CSotD: Good intentions, and accidents
Skip to commentsMike Lester (AMC) continues to press the rightwing fantasy that Critical Race Theory is taught in elementary schools, when, as a formal inquiry, it is generally confined to collegiate graduate courses.
However, he hits on an element that I agree with, not about the real CRT as practiced by serious historians, but in how it’s being presented in popular media, which is this:
My problem with both the 1619 Project that launched all this kerfuffle, and much of the anti-racist dialogue that has followed, is in implications that the racism in our history was universally intentional.
Some of it clearly is: The emergence of the Klan in the wake of Reconstruction, as well as its re-emergence in the 1920s, was intentional racism, as was the Chinese Exclusion Act in the late 19th Century and further restrictions on immigration in 1924.

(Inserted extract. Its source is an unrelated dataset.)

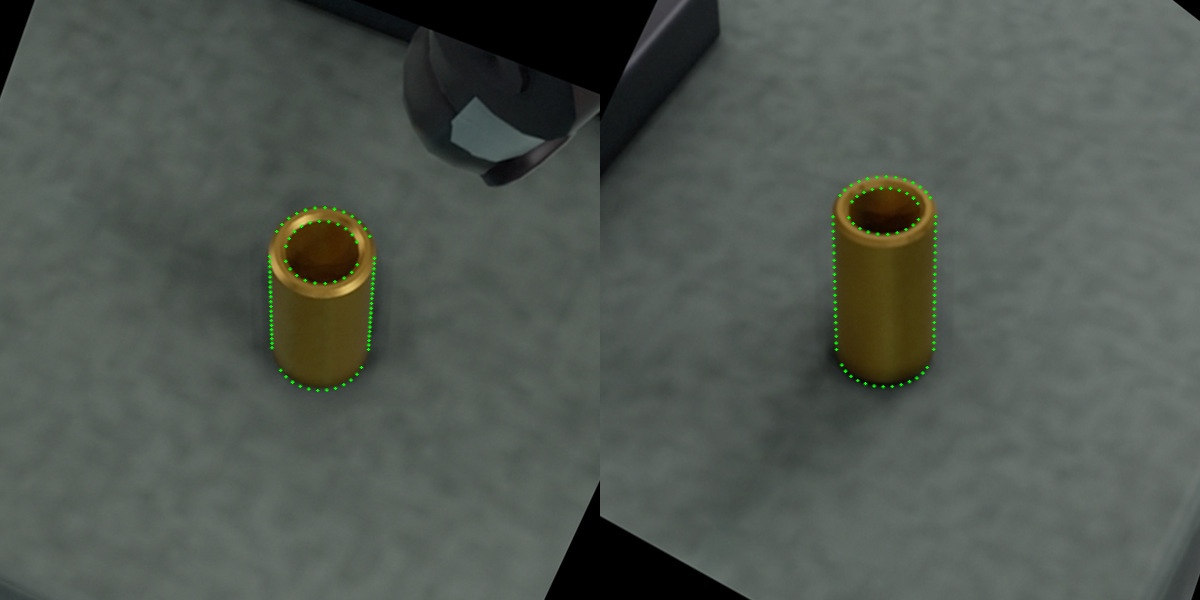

And Charles Lindbergh did not just innocently and naively flirt with Germany’s form of government: He was an avowed anti-Semite and openly admired Hitler even with the war in progress, though he shut up once we entered the fray.
And, certainly, the hateful cretins who assaulted protesters who sat in at segregated lunch counters or screamed at black children going into previously all-white schools are just as intentionally racist, if not as sociopathic, as those who murdered civil rights workers.
And, by the way, these pigs lived in South Boston as well as in Selma.
But another issue is the broad, social construct in which racism was simply part of how things worked, and that’s more insidious, because that’s why all but the most vicious, open, intentional racism went unchallenged.
I remember, for instance, knowing at a very early age that it was more polite to say “catch a tiger by the toe,” but most of my friends used the other term because that was how the counting-out game went.
They didn’t mean any harm. And yet the harm was there.
On a more ghastly scale, the horrific death toll among native people here was overwhelmingly a result of exposure to unfamiliar diseases. It’s not true, and deeply unfair, to suggest that Europeans did any of that intentionally (the smallpox blanket story is a myth).
However, from Columbus on, there is plenty of overt, intentional racism, including genocide, that should be part of the story.
The trick is documenting and dividing the elements, and explaining how the unintentional stuff enabled and reinforced the intentional stuff.
CRT itself is a rightwing whipping boy, and few of the people screaming about it even begin to understand it, but this much is true: Drawing that line between intentional and cultural racism, and explaining how their interaction has shaped our nation, is way above the pay grade of most high school teachers.
And elementary school kids are far too young to understand, though eliminating the construction paper feathers at Thanksgiving would help.
As noted here before, the solution is not to hide our heads in the sand but to completely rewrite our curricula to include all people, which would keep everyone busy for awhile, assuming they worked intentionally.
As long as I’m agreeing with cartoonists I rarely agree with, Tom Stiglich (Creators) picks up on the criticism of Stephen A. Smith, who gets a reported $12 million a year from ESPN basically to be an argumentative blowhard.
ESPN has several of these commentators, apparently to cement their standing among a young male audience that also listens to shock jocks on music radio.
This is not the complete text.